As far as Betty Thursten’s family knows, she’s an immigration lawyer in Washington, D.C. But her travels to out-of-state education conferences are typically covers for Betty to carry out assignments for clandestine agency Control. She was recruited by Tom Howell, her ex-boyfriend, who removed himself from her life for years before inexplicably returning. Betty struggles with her conflicted feelings for Tom as well as her physical attraction to fellow agent Gil Richardson. Meanwhile, there seems to be a mole intent on sabotaging Control missions as it sets its sights on the World Order Cabal, an organization that’s been around for centuries. Readers hoping for cover-to-cover espionage action, though, may be a little disappointed.
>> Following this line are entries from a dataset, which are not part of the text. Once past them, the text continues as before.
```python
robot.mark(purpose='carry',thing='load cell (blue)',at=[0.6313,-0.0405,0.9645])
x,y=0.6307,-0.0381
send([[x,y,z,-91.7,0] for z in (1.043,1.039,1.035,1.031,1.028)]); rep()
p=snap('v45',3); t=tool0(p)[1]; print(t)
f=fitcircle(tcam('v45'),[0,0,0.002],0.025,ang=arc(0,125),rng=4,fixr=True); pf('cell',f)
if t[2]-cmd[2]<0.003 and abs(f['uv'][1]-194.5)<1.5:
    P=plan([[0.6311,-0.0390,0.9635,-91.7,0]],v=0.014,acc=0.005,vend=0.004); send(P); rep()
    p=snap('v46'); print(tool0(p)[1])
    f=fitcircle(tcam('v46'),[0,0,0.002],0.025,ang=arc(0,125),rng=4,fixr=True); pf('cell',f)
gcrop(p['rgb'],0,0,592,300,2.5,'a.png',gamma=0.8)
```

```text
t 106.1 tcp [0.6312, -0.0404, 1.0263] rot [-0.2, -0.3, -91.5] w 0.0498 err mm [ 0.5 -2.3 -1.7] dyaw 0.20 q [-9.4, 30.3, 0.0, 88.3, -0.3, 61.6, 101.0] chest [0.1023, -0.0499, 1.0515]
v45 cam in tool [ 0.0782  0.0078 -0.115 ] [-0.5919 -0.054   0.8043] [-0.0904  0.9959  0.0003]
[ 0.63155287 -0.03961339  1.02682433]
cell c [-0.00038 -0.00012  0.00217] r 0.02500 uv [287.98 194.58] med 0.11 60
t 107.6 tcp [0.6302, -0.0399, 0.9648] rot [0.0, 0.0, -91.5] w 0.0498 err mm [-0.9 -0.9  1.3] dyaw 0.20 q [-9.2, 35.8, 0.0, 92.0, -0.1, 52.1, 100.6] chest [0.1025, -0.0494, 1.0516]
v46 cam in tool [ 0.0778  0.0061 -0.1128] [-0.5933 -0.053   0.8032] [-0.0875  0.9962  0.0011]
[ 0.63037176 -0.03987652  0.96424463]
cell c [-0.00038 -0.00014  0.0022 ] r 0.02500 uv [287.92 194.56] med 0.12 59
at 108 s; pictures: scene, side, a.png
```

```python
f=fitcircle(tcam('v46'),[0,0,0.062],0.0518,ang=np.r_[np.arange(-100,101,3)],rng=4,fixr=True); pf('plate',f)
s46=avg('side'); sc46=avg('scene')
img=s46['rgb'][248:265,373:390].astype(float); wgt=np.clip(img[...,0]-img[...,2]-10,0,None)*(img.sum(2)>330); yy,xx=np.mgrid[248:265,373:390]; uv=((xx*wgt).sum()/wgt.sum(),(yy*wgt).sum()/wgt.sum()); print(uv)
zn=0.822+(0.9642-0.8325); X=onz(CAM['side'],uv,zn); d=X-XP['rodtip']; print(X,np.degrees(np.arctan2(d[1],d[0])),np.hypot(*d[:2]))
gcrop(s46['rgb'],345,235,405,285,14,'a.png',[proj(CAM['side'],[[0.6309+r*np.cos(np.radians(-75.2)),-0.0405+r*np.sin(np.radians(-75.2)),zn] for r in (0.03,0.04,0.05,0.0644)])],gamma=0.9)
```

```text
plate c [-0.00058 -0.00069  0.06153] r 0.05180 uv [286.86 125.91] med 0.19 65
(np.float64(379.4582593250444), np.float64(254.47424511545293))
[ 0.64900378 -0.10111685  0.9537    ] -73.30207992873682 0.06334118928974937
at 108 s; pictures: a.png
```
Betty is unquestionably a stellar agent—a black belt in jujitsu who’s equally adept with a sniper’s rifle—but the story spends a great deal of time on events prior to her recruitment, including her relationship with Tom before he’s injured on assignment in Iraq. Mahler’s nonlinear story bounces from the present day to various flashbacks, but these energetic time jumps remain comprehensible throughout. The author also maintains a consistent level of mystery: readers eventually learn, for example, why a woman named Jil Harper is Betty’s former best friend as well as details behind the brutal murder of José Silva, Betty’s post-Tom fiance. Mahler too often lingers on Betty’s attempts to resist Gil’s physical allure—it’s perfectly clear that the two have enticing, “sculpted” bodies. But he also shows how Betty proves to be a formidable agent as she goes after significant players in the World Order Cabal. Along the way, he drops in a few good background elements, including the origins of both major spy organizations. At the same time, the story leaves some unanswered questions, such as the mole’s identity, which Mahler may be saving for a sequel.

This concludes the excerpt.